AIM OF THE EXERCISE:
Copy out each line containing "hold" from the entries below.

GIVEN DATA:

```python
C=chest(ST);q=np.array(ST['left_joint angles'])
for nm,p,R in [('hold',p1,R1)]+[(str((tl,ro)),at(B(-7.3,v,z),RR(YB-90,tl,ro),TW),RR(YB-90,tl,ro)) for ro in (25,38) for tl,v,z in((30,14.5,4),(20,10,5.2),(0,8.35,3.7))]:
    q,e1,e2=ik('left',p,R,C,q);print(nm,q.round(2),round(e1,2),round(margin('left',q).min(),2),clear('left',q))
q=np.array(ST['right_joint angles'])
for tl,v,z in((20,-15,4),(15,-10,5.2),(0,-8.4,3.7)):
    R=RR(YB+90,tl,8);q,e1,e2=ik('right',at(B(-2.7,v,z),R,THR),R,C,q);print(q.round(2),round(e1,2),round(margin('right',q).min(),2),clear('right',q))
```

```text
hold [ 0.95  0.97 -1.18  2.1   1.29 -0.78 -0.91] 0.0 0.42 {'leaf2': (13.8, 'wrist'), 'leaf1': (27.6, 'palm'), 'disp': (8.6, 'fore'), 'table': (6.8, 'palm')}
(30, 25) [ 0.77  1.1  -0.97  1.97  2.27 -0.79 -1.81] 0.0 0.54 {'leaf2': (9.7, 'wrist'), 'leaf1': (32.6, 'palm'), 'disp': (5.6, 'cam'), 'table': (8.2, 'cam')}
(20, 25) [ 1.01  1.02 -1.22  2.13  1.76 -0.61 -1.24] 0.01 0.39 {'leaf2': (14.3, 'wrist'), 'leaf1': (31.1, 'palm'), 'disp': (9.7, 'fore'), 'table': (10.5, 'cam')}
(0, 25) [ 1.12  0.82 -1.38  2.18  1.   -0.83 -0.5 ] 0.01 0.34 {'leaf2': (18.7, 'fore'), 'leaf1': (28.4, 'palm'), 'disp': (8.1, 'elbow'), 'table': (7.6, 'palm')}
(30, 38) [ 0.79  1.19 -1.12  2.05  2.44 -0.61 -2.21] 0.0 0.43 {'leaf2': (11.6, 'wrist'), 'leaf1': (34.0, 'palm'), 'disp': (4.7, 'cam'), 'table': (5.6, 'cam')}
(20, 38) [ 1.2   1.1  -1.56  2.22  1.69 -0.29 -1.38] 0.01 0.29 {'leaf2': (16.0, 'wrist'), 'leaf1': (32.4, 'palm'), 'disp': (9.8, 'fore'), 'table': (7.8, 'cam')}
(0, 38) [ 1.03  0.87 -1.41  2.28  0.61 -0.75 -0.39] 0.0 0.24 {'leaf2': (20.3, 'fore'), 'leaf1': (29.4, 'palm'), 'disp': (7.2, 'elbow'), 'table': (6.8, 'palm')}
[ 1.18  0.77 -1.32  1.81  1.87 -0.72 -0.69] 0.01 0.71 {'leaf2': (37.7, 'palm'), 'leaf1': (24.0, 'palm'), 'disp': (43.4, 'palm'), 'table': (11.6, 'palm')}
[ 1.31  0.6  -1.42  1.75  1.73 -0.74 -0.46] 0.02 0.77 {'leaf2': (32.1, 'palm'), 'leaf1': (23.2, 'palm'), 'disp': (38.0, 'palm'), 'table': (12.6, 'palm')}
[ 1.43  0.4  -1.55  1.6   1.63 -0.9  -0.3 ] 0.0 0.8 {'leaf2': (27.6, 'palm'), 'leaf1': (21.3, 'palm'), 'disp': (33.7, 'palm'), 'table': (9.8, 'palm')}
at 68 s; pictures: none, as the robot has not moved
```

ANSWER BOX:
for nm,p,R in [('hold',p1,R1)]+[(str((tl,ro)),at(B(-7.3,v,z),RR(YB-90,tl,ro),TW),RR(YB-90,tl,ro)) for ro in (25,38) for tl,v,z in((30,14.5,4),(20,10,5.2),(0,8.35,3.7))]:
hold [ 0.95  0.97 -1.18  2.1   1.29 -0.78 -0.91] 0.0 0.42 {'leaf2': (13.8, 'wrist'), 'leaf1': (27.6, 'palm'), 'disp': (8.6, 'fore'), 'table': (6.8, 'palm')}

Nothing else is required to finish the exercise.